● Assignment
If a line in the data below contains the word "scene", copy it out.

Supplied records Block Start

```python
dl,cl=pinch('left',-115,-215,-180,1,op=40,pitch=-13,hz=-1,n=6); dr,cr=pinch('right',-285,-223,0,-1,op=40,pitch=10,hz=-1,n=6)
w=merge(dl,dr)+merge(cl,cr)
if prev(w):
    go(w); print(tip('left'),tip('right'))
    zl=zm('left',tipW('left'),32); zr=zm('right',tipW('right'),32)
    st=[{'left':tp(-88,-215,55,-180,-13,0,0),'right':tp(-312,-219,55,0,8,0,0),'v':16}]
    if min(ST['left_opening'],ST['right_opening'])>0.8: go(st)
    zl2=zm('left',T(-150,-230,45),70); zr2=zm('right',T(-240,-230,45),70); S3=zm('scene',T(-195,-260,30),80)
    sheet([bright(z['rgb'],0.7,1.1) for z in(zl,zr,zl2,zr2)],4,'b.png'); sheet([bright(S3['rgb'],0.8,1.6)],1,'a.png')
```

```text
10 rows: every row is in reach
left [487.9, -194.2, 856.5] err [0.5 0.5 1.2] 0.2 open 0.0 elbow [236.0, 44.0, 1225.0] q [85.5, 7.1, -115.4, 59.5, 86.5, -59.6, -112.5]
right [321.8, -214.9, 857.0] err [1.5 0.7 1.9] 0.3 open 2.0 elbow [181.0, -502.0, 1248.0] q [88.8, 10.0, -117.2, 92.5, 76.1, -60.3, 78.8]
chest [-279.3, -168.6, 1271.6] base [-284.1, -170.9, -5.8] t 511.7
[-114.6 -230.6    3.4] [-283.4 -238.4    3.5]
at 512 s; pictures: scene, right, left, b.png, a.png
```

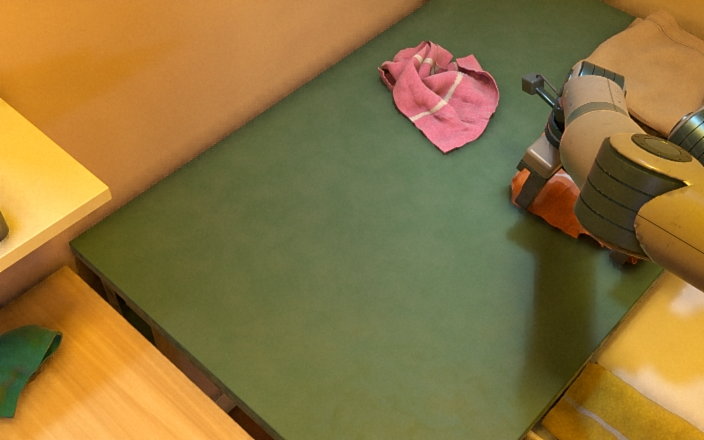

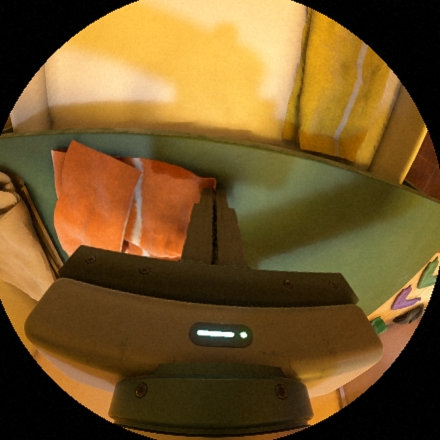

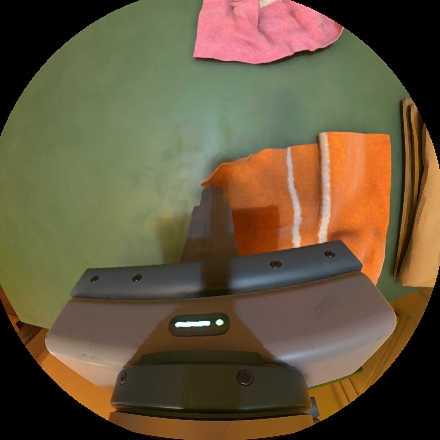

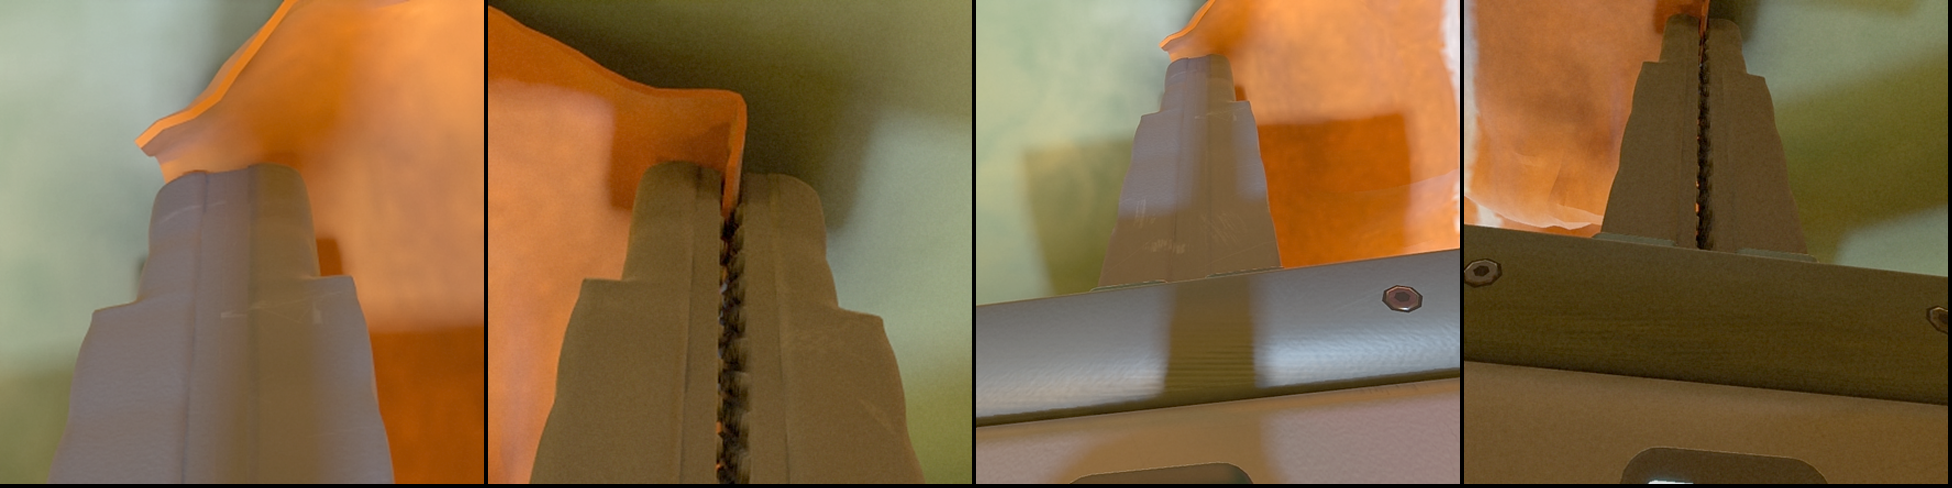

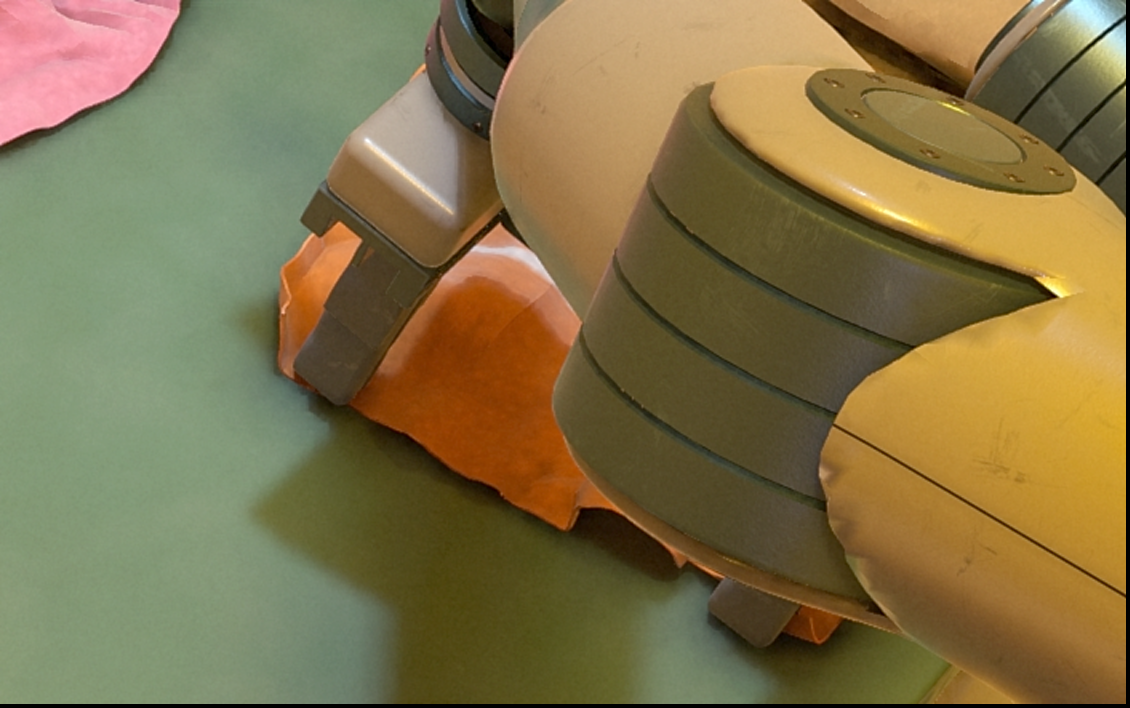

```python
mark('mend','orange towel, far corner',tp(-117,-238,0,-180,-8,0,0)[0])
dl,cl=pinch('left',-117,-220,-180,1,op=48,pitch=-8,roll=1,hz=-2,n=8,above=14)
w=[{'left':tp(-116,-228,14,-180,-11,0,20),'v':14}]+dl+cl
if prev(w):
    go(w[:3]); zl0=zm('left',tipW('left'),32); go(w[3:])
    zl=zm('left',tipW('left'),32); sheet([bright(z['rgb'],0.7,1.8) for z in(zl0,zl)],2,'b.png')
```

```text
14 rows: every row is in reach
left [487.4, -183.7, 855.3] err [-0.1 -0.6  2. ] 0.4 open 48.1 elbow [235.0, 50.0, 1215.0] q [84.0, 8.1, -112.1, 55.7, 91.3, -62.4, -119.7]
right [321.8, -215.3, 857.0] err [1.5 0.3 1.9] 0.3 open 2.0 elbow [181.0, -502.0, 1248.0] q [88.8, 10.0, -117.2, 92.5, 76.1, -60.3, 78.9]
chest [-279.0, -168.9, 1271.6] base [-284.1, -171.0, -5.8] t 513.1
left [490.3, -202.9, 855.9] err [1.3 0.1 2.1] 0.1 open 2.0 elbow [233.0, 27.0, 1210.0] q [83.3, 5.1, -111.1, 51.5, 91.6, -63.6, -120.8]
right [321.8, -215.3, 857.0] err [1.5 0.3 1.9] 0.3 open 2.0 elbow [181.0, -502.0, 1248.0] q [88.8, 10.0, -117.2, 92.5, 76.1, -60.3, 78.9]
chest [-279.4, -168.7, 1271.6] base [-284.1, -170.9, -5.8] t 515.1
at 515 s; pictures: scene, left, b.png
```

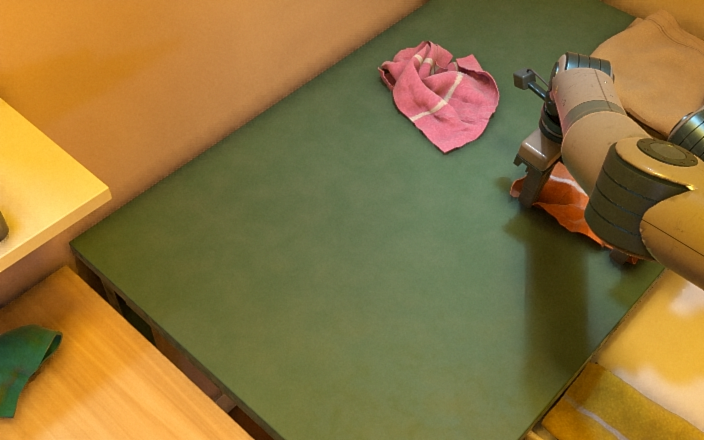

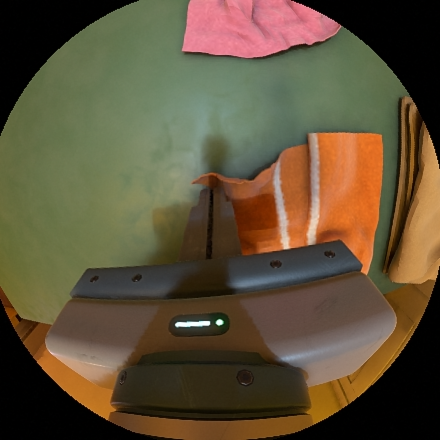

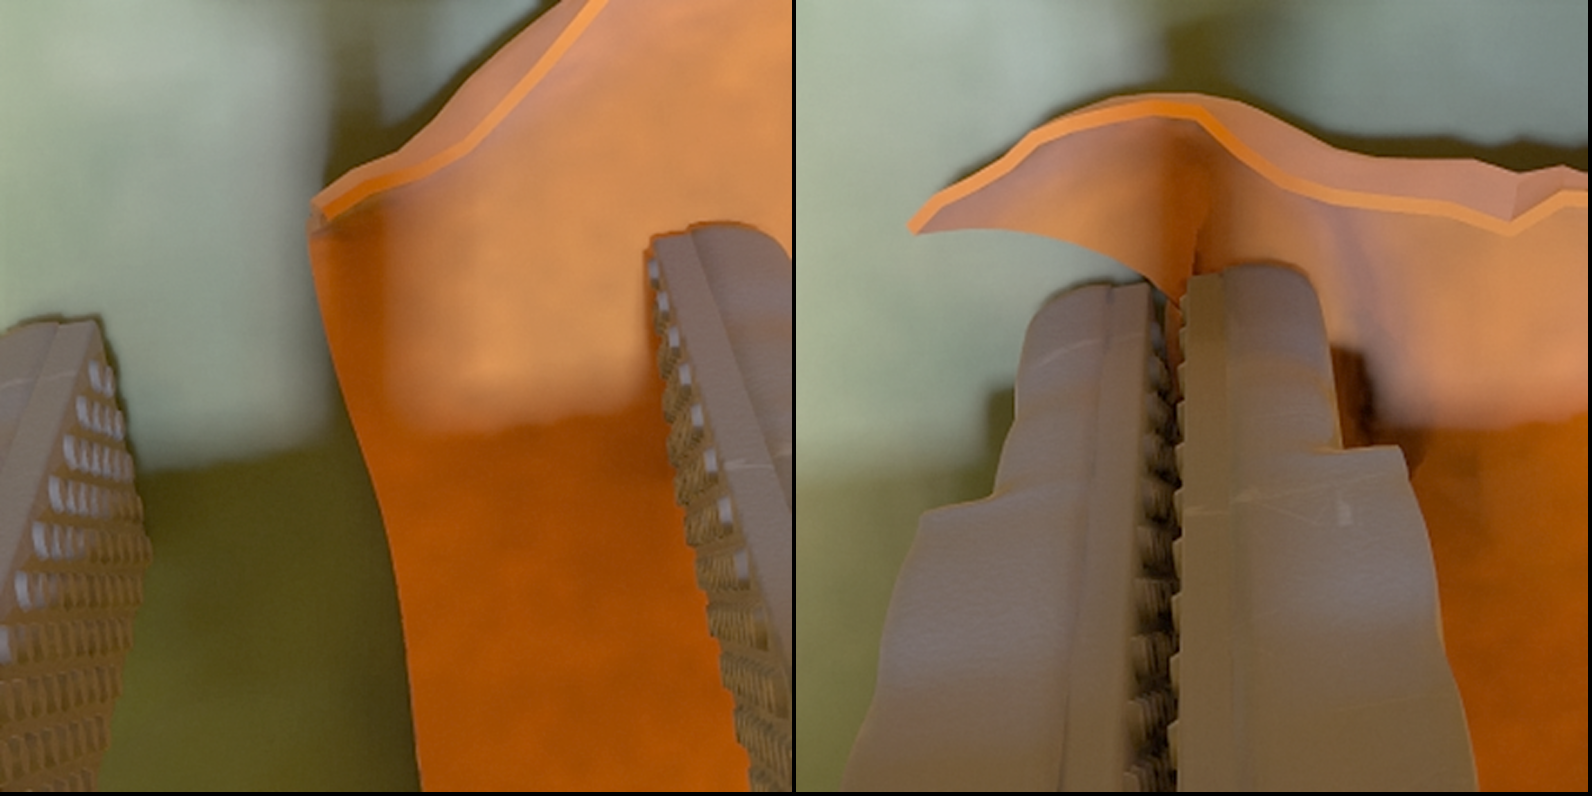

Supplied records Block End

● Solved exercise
    zl2=zm('left',T(-150,-230,45),70); zr2=zm('right',T(-240,-230,45),70); S3=zm('scene',T(-195,-260,30),80)
at 512 s; pictures: scene, right, left, b.png, a.png
at 515 s; pictures: scene, left, b.png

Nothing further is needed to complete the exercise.